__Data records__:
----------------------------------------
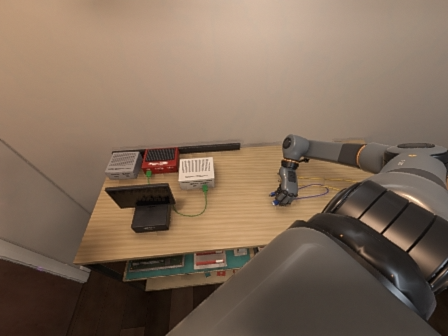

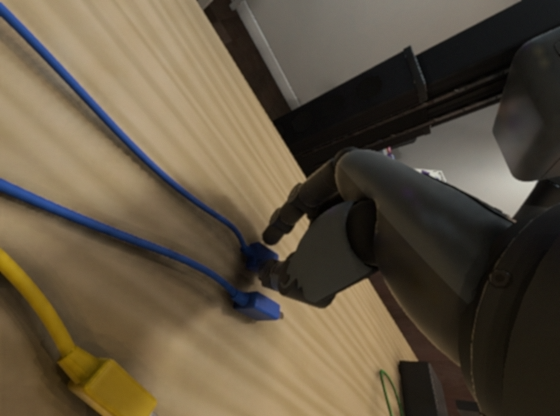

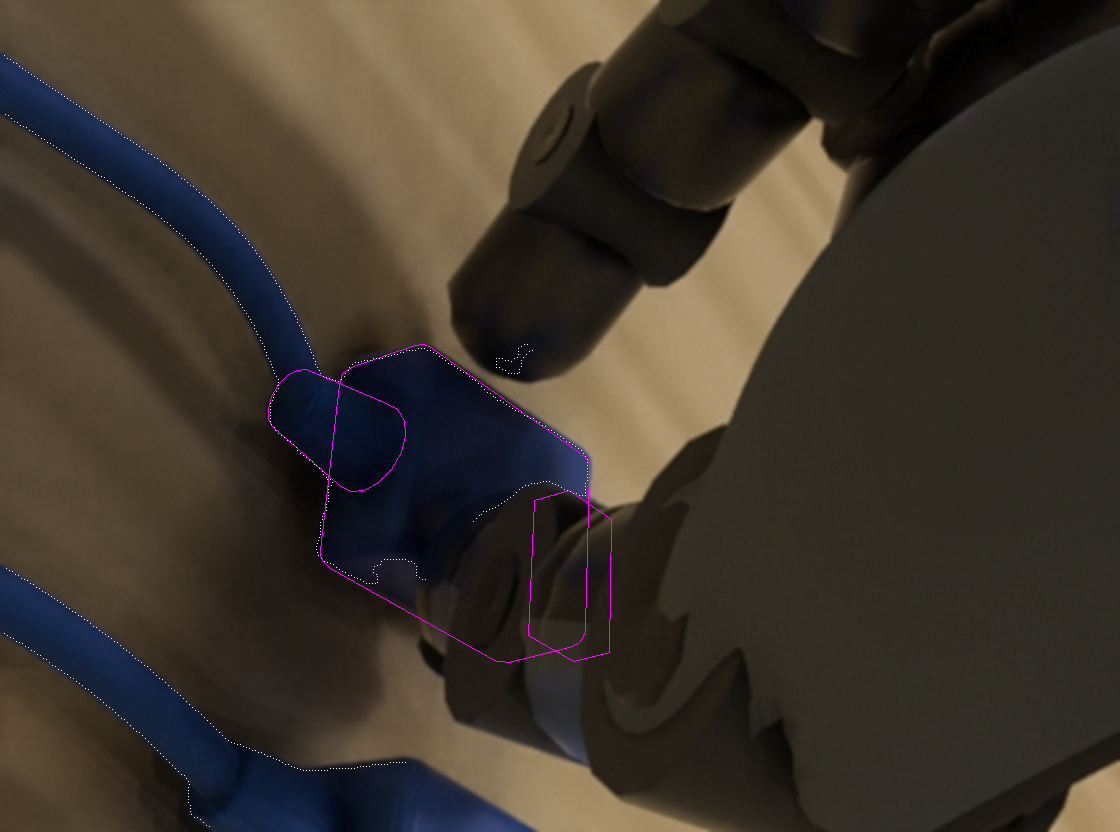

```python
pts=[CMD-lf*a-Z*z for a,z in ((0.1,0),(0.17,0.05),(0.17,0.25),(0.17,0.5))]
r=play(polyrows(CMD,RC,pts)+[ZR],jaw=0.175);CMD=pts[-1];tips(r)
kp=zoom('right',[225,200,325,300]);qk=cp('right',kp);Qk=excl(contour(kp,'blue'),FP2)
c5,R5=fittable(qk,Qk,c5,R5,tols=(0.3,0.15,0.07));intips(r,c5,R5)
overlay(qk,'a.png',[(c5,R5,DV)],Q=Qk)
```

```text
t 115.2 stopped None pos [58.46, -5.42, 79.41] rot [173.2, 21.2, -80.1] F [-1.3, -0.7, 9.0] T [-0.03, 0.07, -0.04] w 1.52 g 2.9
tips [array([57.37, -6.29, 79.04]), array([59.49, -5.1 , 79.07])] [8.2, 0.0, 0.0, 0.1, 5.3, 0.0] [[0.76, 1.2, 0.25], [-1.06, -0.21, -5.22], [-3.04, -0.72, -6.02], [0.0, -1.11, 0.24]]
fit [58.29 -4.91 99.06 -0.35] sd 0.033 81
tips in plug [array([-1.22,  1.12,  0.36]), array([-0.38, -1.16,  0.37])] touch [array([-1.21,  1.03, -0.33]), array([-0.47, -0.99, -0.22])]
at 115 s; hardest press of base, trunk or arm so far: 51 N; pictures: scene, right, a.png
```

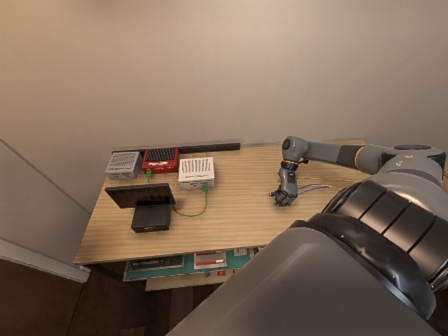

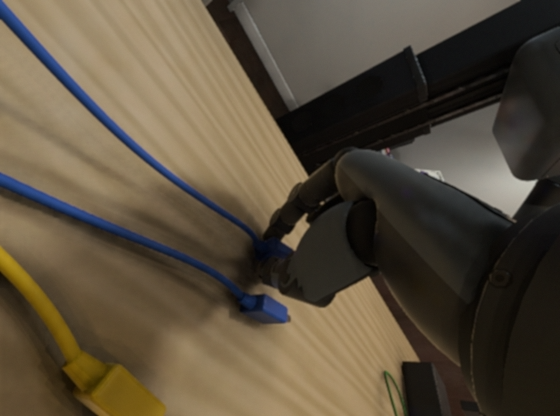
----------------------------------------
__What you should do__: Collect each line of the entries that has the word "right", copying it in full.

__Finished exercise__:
kp=zoom('right',[225,200,325,300]);qk=cp('right',kp);Qk=excl(contour(kp,'blue'),FP2)
at 115 s; hardest press of base, trunk or arm so far: 51 N; pictures: scene, right, a.png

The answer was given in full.